Customers hoping to buy flight tickets crowd Jeju International Airport on Thursday as all flights are canceled due to Typhoon Soulik. [YONHAP]

Typhoon Soulik kept companies busy forming emergency response teams and holding safety checkups on Thursday.

The Ministry of Land, Infrastructure and Transport said a total of 532 flights operated by seven local airlines, including Korean Air and Asiana Airlines as well as budget carriers like Jeju Air, have been canceled on Thursday.

Flights from or to Jeju have been canceled as the typhoon was near the area. Some other domestic flights, such as those connecting Gimpo and Ulsan, were also affected.

International flights from Incheon International Airport and Gimpo International Airport were less affected by the weather condition, although 43 international flights were canceled, mostly flights to cities in Japan, which is also in the path of both Typhoon Soulik and Typhoon Cimaron.

“Though the typhoon is expected to have little impact on international flights, customers may be notified later on further cancellations depending on weather changes,” the Transport Ministry said in a statement. “Customers should check on flight schedules before they head to the airport.”

Airlines have been forming emergency response teams to monitor the weather and answer customer inquiries. Full service carriers Korean Air and Asiana Airlines said in a press release that they are not charging any extra fees from customers canceling tickets or changing their flight schedules for canceled flights. Budget airlines Jeju Air and Jin Air also said they are not charging any fees.

While flight cancellations are expected to be largely reduced from today, a source from the airline industry said flights schedules are still uncertain.

Asiana, as of press time, said it will run six extra flights today - four domestic and two international - to transport passengers that were supposed to leave on Thursday.

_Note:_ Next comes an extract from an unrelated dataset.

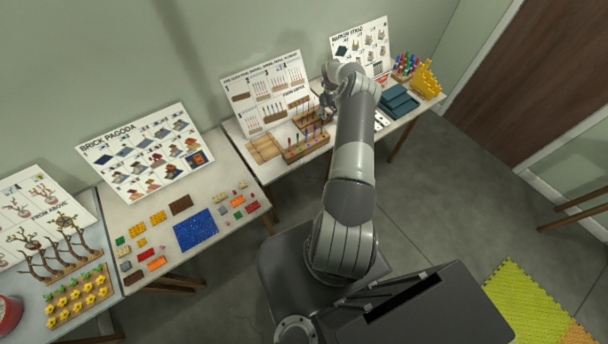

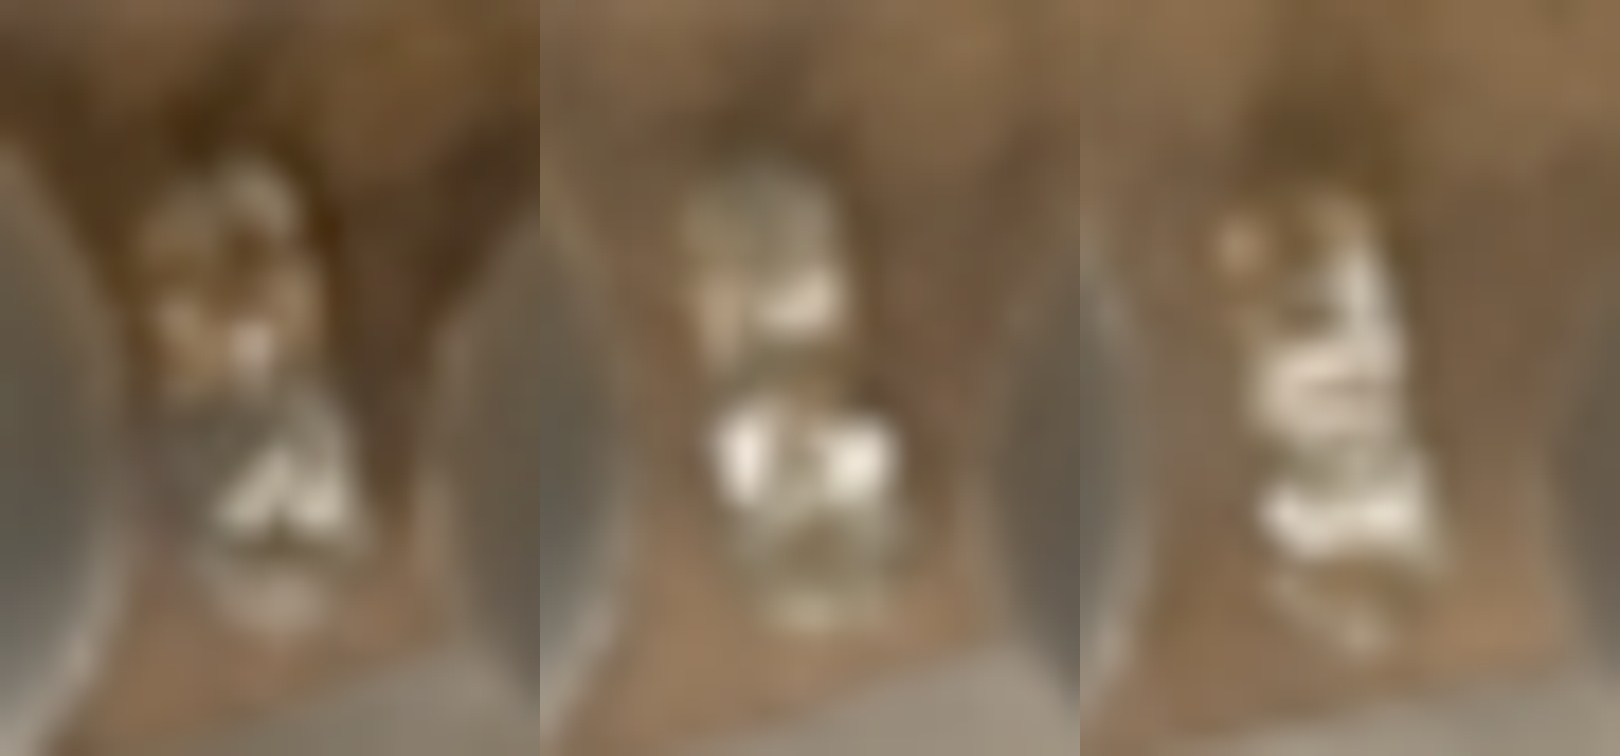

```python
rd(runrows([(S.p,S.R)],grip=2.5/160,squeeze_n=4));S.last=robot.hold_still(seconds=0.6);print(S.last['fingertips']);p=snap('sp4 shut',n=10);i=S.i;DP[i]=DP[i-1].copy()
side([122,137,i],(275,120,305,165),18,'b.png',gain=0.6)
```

Mobile carriers also created emergency task force teams on Thursday to maintain a stable telecommunications service in case of disaster. Korea’s largest mobile carrier SK Telecom said it ran safety checkups on 4,000 base stations in rural and mountainous areas vulnerable to heavy rain. The company also said it prepared 55 mobile base stations and 50 power-generating trucks along Typhoon Soulik’s projected course in case fixed base stations are damaged. The mobile carrier has allocated 2,800 of its staff to a situation room since 3 p.m. Wednesday to monitor telecommunications and respond to emergencies.

LG U+ started operating its 24-hour situation room from Thursday. The carrier also prepared 47 mobile base stations and 600 emergency generators, along with 2,400 of its employees on stand-by for emergency situations.

Operators of high-rise skyscrapers are also on edge. Korea’s tallest building Lotte World Tower, a 123-story building 555 meters tall, went through safety checkups on Tuesday and Wednesday. The lightning rod and wind power generator on the top of the building have been strapped down with metal cables and elevator speeds will be adjusted depending on wind speeds. Lotte’s situation room is monitoring about 500 sensors that track the position of the building.